Os filmes de Sono Shion (園子温) são normalmente bastante violentos e subversivos. Desde a sua estreia com Suicide Club (Jisatsu Sākuru) em 2001, este realizador japonês tem chocado a audiência ao longo dos anos com filmes bastantes gráficos que não têm medo de abordar temáticas tabu. Este Riaru Onigokko (リアル鬼ごっこ), filme de 2015 inspirado no livro de Yusuke Yamada, não é excepção.
Mitsuko (Reina Triendl) é uma jovem inocente que adora escrever poemas. Um dia, enquanto se encontra a caminho de uma visita de estudo, um acontecimento bizarro mata todas as suas colegas de turma, fazendo com que esta comece a fugir da entidade bizarra que assassinou as suas amigas. Fugindo por entre dezenas de cadáveres, Mitsuko corre até chegar à sua escola, da qual esta não se lembra de fazer parte. Na escola encontra três raparigas suas amigas de longa data das quais Mitsuko não tem grandes lembranças, mas com as quais se identifica e cria quase instantaneamente laços de empatia. No entanto, acontecimentos bizarros voltam a acontecer na sua vida e fazem com que Mitsuko necessite novamente de fugir para salvar a sua vida, numa fuga que se prolonga por todo o filme e à qual se juntam mais duas personagens, Keiko (Mariko Shinoda) e Izumi (Erina Mano).
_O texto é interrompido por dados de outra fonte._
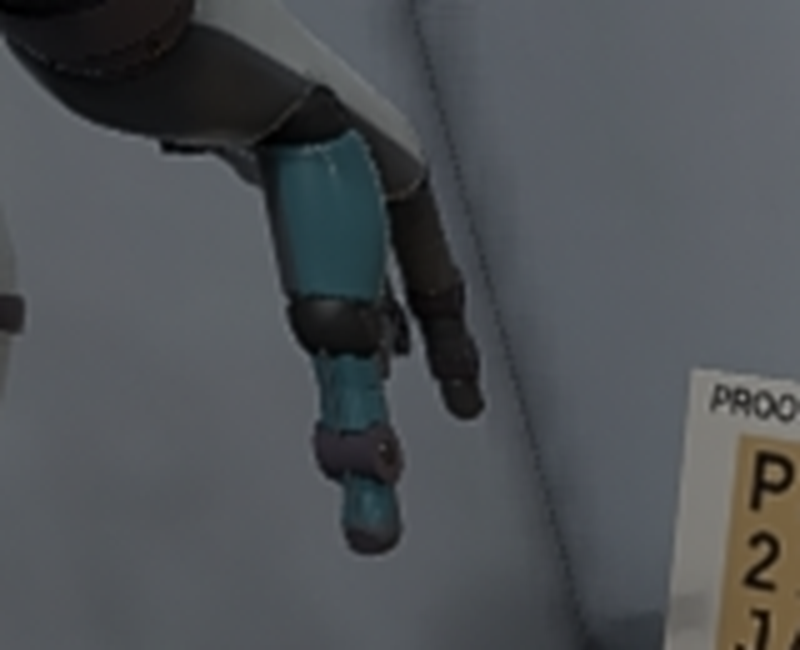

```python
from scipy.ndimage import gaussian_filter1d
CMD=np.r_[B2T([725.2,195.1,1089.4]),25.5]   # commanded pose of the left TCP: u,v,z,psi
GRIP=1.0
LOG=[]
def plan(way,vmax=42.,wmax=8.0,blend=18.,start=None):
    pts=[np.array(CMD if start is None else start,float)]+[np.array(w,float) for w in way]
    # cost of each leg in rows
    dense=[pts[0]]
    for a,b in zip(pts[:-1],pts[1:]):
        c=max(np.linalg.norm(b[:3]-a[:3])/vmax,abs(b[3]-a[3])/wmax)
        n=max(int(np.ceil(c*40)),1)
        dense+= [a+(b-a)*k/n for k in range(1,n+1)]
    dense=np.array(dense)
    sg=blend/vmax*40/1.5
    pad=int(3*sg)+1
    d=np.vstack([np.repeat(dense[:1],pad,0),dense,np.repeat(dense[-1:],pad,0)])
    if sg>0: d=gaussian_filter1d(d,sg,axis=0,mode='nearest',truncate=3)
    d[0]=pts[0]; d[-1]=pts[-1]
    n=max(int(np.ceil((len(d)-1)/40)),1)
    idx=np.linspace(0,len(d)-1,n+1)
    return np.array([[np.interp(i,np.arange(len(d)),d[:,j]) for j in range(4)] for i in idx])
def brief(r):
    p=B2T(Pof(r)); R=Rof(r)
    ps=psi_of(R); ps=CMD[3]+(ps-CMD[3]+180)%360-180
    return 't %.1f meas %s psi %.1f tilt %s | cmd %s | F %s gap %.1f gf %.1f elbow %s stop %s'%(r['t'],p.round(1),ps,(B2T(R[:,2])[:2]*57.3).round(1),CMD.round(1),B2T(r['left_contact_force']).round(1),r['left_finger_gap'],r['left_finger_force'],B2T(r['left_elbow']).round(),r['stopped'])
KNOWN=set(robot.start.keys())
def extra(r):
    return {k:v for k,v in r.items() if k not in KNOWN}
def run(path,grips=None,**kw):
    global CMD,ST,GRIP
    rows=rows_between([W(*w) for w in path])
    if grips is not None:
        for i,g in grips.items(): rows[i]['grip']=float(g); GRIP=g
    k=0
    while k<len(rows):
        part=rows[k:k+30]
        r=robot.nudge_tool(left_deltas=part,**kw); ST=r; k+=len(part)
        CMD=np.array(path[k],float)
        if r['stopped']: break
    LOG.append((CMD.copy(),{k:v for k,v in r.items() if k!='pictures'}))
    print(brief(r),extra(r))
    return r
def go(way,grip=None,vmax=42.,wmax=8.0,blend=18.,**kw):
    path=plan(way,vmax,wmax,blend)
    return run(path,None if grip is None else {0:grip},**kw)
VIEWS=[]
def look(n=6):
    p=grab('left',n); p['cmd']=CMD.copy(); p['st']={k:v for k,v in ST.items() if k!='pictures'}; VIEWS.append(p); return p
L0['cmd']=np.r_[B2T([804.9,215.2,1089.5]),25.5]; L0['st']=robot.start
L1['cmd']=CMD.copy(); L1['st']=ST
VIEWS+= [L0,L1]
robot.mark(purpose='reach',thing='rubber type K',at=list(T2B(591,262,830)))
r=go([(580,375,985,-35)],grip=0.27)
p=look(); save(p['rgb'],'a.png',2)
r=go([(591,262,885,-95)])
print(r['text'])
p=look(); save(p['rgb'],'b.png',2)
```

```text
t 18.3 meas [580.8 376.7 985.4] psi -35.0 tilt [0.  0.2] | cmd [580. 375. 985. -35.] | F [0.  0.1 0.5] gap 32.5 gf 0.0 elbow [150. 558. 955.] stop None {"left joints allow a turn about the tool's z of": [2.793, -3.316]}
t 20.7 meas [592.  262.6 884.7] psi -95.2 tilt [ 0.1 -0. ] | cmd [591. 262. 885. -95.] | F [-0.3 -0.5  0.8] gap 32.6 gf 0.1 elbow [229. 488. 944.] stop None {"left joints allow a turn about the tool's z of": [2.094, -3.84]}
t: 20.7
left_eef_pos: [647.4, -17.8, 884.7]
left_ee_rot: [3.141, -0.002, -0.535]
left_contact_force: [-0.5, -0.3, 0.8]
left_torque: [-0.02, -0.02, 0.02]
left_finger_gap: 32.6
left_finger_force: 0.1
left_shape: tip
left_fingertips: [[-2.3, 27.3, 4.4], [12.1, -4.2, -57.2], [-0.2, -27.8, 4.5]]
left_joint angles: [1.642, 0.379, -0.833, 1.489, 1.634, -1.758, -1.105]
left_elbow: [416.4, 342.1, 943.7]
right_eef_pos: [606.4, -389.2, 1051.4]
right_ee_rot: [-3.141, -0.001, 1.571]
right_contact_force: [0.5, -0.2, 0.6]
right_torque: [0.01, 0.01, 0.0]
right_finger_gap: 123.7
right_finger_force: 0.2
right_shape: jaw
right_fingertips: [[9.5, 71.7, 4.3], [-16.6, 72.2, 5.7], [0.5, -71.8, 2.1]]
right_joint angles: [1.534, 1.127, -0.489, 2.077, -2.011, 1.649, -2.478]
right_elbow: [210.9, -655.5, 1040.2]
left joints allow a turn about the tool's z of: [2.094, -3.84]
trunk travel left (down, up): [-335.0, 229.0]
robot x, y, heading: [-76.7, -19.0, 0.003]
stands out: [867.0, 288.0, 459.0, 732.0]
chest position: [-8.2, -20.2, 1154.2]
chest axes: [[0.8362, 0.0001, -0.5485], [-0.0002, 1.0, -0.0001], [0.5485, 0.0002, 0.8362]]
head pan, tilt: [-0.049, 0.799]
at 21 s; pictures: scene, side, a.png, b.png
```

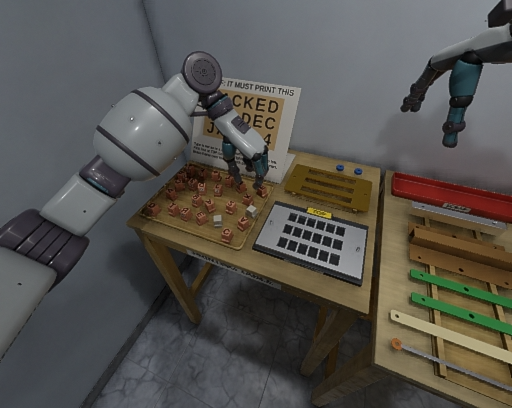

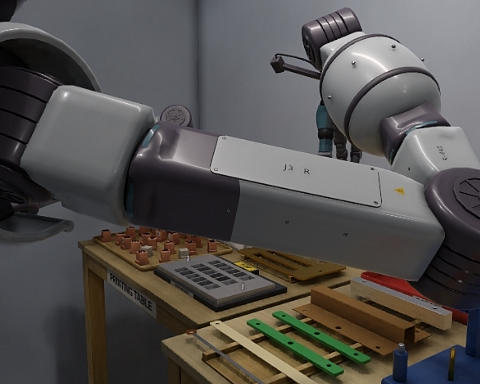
Riaru Onigokko é um filme surpreendente. Publicitado como uma espécie de Battle Royale com um elenco totalmente feminino, este filme de terror/acção acaba por se tornar psicologicamente mais perturbante do que seria de esperar no início. O mundo de Riaru Onigokko é completamente surrealista, sendo complicado para o espectador decifrar o que se está a passar durante a maior parte do tempo. As dúvidas quanto à vida de Mitsuko e quanto a calamidade que a persegue vão-se acumulando ao longo dos quase noventa minutos de filme, culminando num desfecho surpreendente que justifica a fama do realizador do filme como um dos autores mais subversivos de hoje em dia no Japão (e no mundo).
Embora a parte de horror psicológico seja a mais interessante do filme, este não deixa de ser extremamente violento e bastante gráfico. O filme é um festival de gore onde não faltam explosões, tiroteios, facadas, membros partidos, fracturas expostas e corpos cortados a meio, só não sendo visualmente mais perturbante graças ao fraco CGI utilizado durante todo o filme (provavelmente devido a razões de orçamento).
Embora o CGI não seja da melhor qualidade, a fotografia do filme compensa essa falha. A maior parte das cenas são filmadas de maneira belíssima, onde se destacam as cenas mais monótonas, havendo uma grande atenção ao pormenor durante todo o filme. Esta atenção ao pormenor faz com que as cenas de acção sejam convincentes mesmo quando os efeitos especiais não são da melhor qualidade.
Este festival de acção, violência, surrealismo e suspense fazem com que Riaru Onigokko se torne num filme que nunca é monótono, cativando o espectador do princípio até ao fim.
A performance das actrizes é bastante boa, destacando-se Reina Triendl no papel de protagonista. A actriz austro-japonesa consegue com sucesso transmitir todo o horror e desespero que o seu personagem sente perante os acontecimentos bizarros que acontecem à sua volta. Yuki Sakurai, que faz o papel de Aki, uma das melhores amigas de Mitsuko, está também em destaque, servindo de ajudante leal da protagonista. Aki é um dos personagens mais admiráveis do filme, especialmente nas cenas de acção em que entra. Keiko (Mariko Shinoda) e Erina Mano (Izumi), as outras duas protagonistas do filme, também são bastante competentes no seu papel, mas nenhuma delas brilha tanto como Reina Triendl.
A banda sonora do filme não contém muitas músicas, mas conta com três músicas excelentes dos gigantes do post-rock japonês MONO, que se adequam perfeitamente ao ambiente intenso e sombrio do filme, com especial destaque para a música “Pure as snow (Trails of the Winter Storm)” que se faz ouvir várias vezes ao longo do filme.
Riaru Onigokko é um filme que subverte os papéis estereotipados dos personagens do sexo feminino em muitas das obras da indústria japonesa, tornando-se numa viagem alucinante com um desfecho surpreendente, merecendo um lugar no patamar das melhores obras de Sono Shion.